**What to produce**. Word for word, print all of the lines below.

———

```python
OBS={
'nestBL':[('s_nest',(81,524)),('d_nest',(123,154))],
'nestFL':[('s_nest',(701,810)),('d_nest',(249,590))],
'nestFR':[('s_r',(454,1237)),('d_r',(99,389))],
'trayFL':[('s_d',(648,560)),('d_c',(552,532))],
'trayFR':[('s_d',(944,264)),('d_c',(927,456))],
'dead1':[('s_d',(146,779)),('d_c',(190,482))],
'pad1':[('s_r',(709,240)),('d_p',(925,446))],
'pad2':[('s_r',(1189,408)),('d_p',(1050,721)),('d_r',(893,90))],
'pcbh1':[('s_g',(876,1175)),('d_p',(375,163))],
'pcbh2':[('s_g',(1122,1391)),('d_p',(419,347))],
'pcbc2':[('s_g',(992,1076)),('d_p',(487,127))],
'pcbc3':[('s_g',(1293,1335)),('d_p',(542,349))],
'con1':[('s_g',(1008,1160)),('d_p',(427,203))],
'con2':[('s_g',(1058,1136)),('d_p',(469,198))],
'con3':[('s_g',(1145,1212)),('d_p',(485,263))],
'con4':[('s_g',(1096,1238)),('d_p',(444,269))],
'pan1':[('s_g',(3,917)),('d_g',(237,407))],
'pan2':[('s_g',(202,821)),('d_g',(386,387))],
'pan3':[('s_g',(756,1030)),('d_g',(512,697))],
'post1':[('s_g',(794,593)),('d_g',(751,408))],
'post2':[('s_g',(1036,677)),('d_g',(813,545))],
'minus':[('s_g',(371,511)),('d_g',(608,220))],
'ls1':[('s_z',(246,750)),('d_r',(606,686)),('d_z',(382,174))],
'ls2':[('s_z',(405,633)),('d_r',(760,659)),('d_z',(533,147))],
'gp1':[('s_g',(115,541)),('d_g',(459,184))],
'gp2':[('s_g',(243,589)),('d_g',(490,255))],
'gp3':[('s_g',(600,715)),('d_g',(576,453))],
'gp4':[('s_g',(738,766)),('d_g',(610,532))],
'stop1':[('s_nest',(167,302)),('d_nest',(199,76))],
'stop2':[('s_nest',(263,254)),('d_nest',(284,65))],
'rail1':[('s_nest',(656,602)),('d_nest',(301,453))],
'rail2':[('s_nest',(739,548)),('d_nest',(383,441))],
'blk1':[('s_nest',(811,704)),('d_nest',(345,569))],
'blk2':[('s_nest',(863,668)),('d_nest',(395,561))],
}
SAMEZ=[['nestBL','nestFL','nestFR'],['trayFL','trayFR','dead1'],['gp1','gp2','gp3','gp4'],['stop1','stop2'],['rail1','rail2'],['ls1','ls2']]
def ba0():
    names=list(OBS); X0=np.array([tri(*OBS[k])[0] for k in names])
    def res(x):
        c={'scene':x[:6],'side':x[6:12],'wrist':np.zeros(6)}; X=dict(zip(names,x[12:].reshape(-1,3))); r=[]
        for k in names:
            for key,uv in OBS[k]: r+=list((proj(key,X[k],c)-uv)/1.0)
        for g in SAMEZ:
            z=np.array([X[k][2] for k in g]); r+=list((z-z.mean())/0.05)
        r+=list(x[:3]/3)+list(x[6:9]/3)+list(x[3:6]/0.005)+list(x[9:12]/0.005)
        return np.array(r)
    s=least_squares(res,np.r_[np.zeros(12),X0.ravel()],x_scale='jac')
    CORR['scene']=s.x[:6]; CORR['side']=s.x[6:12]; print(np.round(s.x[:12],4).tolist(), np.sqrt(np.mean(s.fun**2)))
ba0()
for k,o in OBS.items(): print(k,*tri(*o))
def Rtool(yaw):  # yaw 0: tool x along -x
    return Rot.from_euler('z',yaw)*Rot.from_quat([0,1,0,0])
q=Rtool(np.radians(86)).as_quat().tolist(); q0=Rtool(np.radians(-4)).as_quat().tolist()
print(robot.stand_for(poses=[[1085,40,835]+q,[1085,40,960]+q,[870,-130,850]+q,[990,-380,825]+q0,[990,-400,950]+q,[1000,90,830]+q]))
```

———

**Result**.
```python
OBS={
'nestBL':[('s_nest',(81,524)),('d_nest',(123,154))],
'nestFL':[('s_nest',(701,810)),('d_nest',(249,590))],
'nestFR':[('s_r',(454,1237)),('d_r',(99,389))],
'trayFL':[('s_d',(648,560)),('d_c',(552,532))],
'trayFR':[('s_d',(944,264)),('d_c',(927,456))],
'dead1':[('s_d',(146,779)),('d_c',(190,482))],
'pad1':[('s_r',(709,240)),('d_p',(925,446))],
'pad2':[('s_r',(1189,408)),('d_p',(1050,721)),('d_r',(893,90))],
'pcbh1':[('s_g',(876,1175)),('d_p',(375,163))],
'pcbh2':[('s_g',(1122,1391)),('d_p',(419,347))],
'pcbc2':[('s_g',(992,1076)),('d_p',(487,127))],
'pcbc3':[('s_g',(1293,1335)),('d_p',(542,349))],
'con1':[('s_g',(1008,1160)),('d_p',(427,203))],
'con2':[('s_g',(1058,1136)),('d_p',(469,198))],
'con3':[('s_g',(1145,1212)),('d_p',(485,263))],
'con4':[('s_g',(1096,1238)),('d_p',(444,269))],
'pan1':[('s_g',(3,917)),('d_g',(237,407))],
'pan2':[('s_g',(202,821)),('d_g',(386,387))],
'pan3':[('s_g',(756,1030)),('d_g',(512,697))],
'post1':[('s_g',(794,593)),('d_g',(751,408))],
'post2':[('s_g',(1036,677)),('d_g',(813,545))],
'minus':[('s_g',(371,511)),('d_g',(608,220))],
'ls1':[('s_z',(246,750)),('d_r',(606,686)),('d_z',(382,174))],
'ls2':[('s_z',(405,633)),('d_r',(760,659)),('d_z',(533,147))],
'gp1':[('s_g',(115,541)),('d_g',(459,184))],
'gp2':[('s_g',(243,589)),('d_g',(490,255))],
'gp3':[('s_g',(600,715)),('d_g',(576,453))],
'gp4':[('s_g',(738,766)),('d_g',(610,532))],
'stop1':[('s_nest',(167,302)),('d_nest',(199,76))],
'stop2':[('s_nest',(263,254)),('d_nest',(284,65))],
'rail1':[('s_nest',(656,602)),('d_nest',(301,453))],
'rail2':[('s_nest',(739,548)),('d_nest',(383,441))],
'blk1':[('s_nest',(811,704)),('d_nest',(345,569))],
'blk2':[('s_nest',(863,668)),('d_nest',(395,561))],
}
SAMEZ=[['nestBL','nestFL','nestFR'],['trayFL','trayFR','dead1'],['gp1','gp2','gp3','gp4'],['stop1','stop2'],['rail1','rail2'],['ls1','ls2']]
def ba0():
    names=list(OBS); X0=np.array([tri(*OBS[k])[0] for k in names])
    def res(x):
        c={'scene':x[:6],'side':x[6:12],'wrist':np.zeros(6)}; X=dict(zip(names,x[12:].reshape(-1,3))); r=[]
        for k in names:
            for key,uv in OBS[k]: r+=list((proj(key,X[k],c)-uv)/1.0)
        for g in SAMEZ:
            z=np.array([X[k][2] for k in g]); r+=list((z-z.mean())/0.05)
        r+=list(x[:3]/3)+list(x[6:9]/3)+list(x[3:6]/0.005)+list(x[9:12]/0.005)
        return np.array(r)
    s=least_squares(res,np.r_[np.zeros(12),X0.ravel()],x_scale='jac')
    CORR['scene']=s.x[:6]; CORR['side']=s.x[6:12]; print(np.round(s.x[:12],4).tolist(), np.sqrt(np.mean(s.fun**2)))
ba0()
for k,o in OBS.items(): print(k,*tri(*o))
def Rtool(yaw):  # yaw 0: tool x along -x
    return Rot.from_euler('z',yaw)*Rot.from_quat([0,1,0,0])
q=Rtool(np.radians(86)).as_quat().tolist(); q0=Rtool(np.radians(-4)).as_quat().tolist()
print(robot.stand_for(poses=[[1085,40,835]+q,[1085,40,960]+q,[870,-130,850]+q,[990,-380,825]+q0,[990,-400,950]+q,[1000,90,830]+q]))
```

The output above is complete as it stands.